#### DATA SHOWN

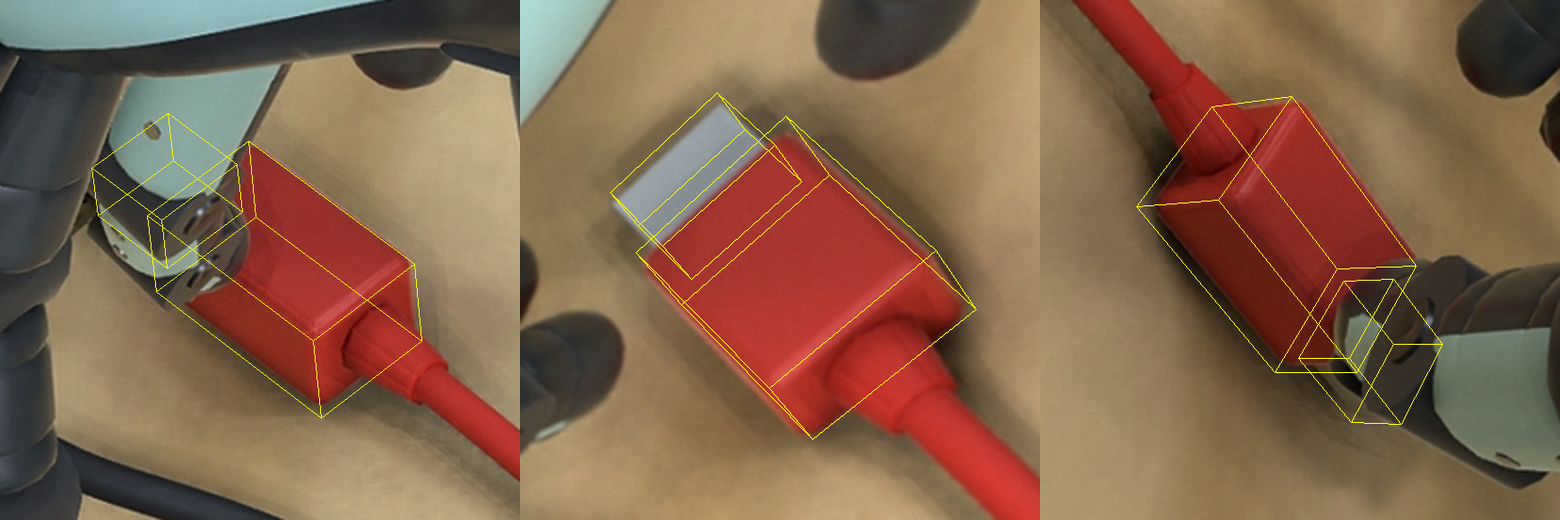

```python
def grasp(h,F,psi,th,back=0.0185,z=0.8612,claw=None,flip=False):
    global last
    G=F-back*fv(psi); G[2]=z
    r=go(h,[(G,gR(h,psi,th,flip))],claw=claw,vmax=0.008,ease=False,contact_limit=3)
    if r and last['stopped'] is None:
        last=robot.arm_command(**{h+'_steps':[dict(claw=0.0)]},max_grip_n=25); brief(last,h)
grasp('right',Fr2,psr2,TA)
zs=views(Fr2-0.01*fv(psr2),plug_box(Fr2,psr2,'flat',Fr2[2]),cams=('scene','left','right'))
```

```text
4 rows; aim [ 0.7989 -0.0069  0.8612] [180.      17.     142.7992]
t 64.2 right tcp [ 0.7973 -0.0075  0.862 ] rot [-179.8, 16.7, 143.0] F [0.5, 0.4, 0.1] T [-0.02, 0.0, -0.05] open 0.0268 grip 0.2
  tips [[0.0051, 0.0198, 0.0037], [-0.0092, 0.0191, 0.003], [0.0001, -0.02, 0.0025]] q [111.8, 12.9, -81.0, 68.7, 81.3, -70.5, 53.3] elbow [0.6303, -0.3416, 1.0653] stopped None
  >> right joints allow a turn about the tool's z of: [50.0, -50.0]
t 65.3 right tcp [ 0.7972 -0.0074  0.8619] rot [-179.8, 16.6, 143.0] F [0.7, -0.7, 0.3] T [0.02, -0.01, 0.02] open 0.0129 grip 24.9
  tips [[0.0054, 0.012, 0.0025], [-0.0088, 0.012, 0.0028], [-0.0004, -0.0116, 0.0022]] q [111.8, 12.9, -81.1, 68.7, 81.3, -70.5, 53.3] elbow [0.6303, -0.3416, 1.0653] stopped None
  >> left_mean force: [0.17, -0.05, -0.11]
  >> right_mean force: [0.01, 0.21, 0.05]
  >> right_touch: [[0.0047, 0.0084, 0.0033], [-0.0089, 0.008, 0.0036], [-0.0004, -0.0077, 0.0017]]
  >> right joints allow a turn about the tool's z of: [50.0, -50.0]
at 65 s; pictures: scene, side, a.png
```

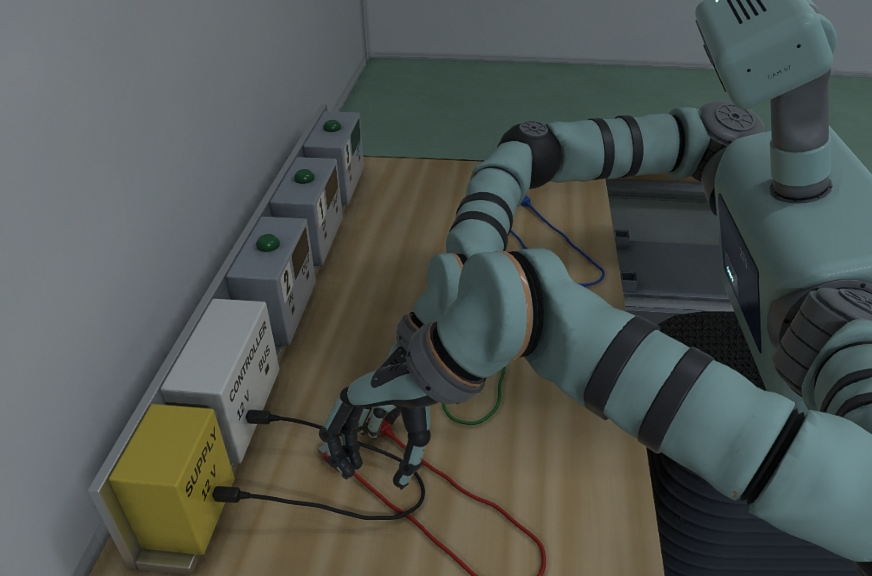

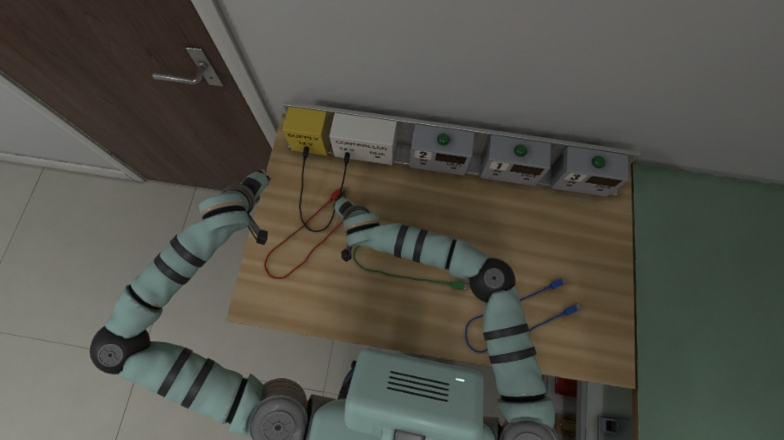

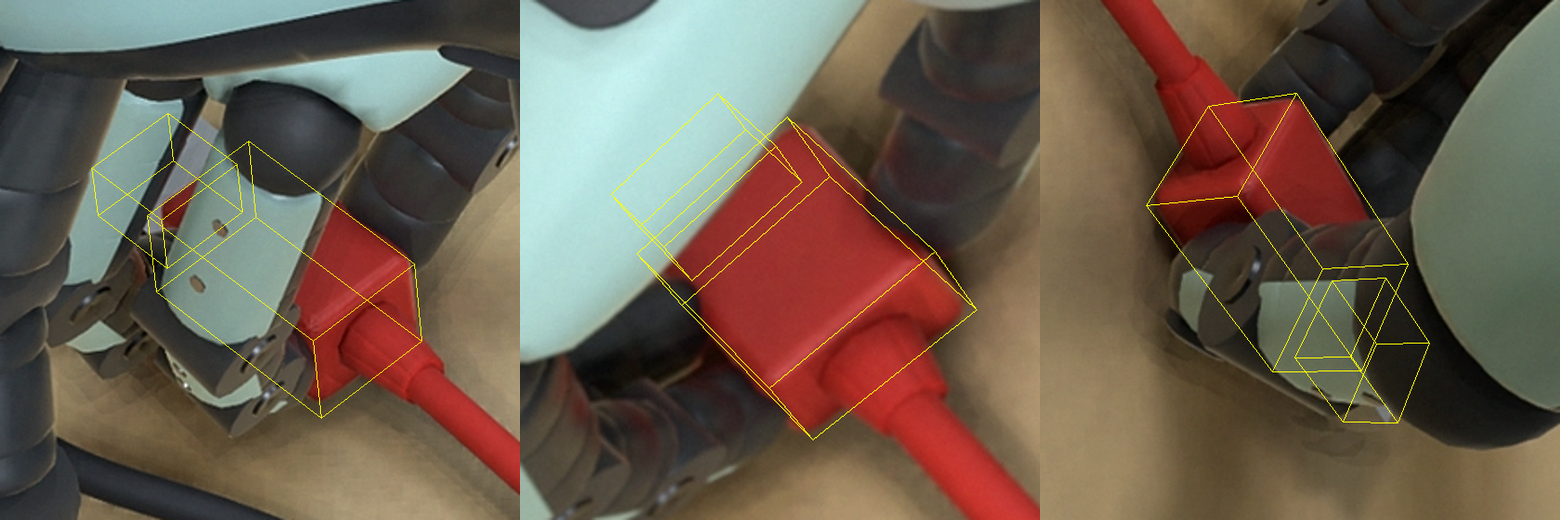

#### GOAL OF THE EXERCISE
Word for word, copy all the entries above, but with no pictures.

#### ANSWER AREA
```python
def grasp(h,F,psi,th,back=0.0185,z=0.8612,claw=None,flip=False):
    global last
    G=F-back*fv(psi); G[2]=z
    r=go(h,[(G,gR(h,psi,th,flip))],claw=claw,vmax=0.008,ease=False,contact_limit=3)
    if r and last['stopped'] is None:
        last=robot.arm_command(**{h+'_steps':[dict(claw=0.0)]},max_grip_n=25); brief(last,h)
grasp('right',Fr2,psr2,TA)
zs=views(Fr2-0.01*fv(psr2),plug_box(Fr2,psr2,'flat',Fr2[2]),cams=('scene','left','right'))
```

```text
4 rows; aim [ 0.7989 -0.0069  0.8612] [180.      17.     142.7992]
t 64.2 right tcp [ 0.7973 -0.0075  0.862 ] rot [-179.8, 16.7, 143.0] F [0.5, 0.4, 0.1] T [-0.02, 0.0, -0.05] open 0.0268 grip 0.2
  tips [[0.0051, 0.0198, 0.0037], [-0.0092, 0.0191, 0.003], [0.0001, -0.02, 0.0025]] q [111.8, 12.9, -81.0, 68.7, 81.3, -70.5, 53.3] elbow [0.6303, -0.3416, 1.0653] stopped None
  >> right joints allow a turn about the tool's z of: [50.0, -50.0]
t 65.3 right tcp [ 0.7972 -0.0074  0.8619] rot [-179.8, 16.6, 143.0] F [0.7, -0.7, 0.3] T [0.02, -0.01, 0.02] open 0.0129 grip 24.9
  tips [[0.0054, 0.012, 0.0025], [-0.0088, 0.012, 0.0028], [-0.0004, -0.0116, 0.0022]] q [111.8, 12.9, -81.1, 68.7, 81.3, -70.5, 53.3] elbow [0.6303, -0.3416, 1.0653] stopped None
  >> left_mean force: [0.17, -0.05, -0.11]
  >> right_mean force: [0.01, 0.21, 0.05]
  >> right_touch: [[0.0047, 0.0084, 0.0033], [-0.0089, 0.008, 0.0036], [-0.0004, -0.0077, 0.0017]]
  >> right joints allow a turn about the tool's z of: [50.0, -50.0]
at 65 s; pictures: scene, side, a.png
```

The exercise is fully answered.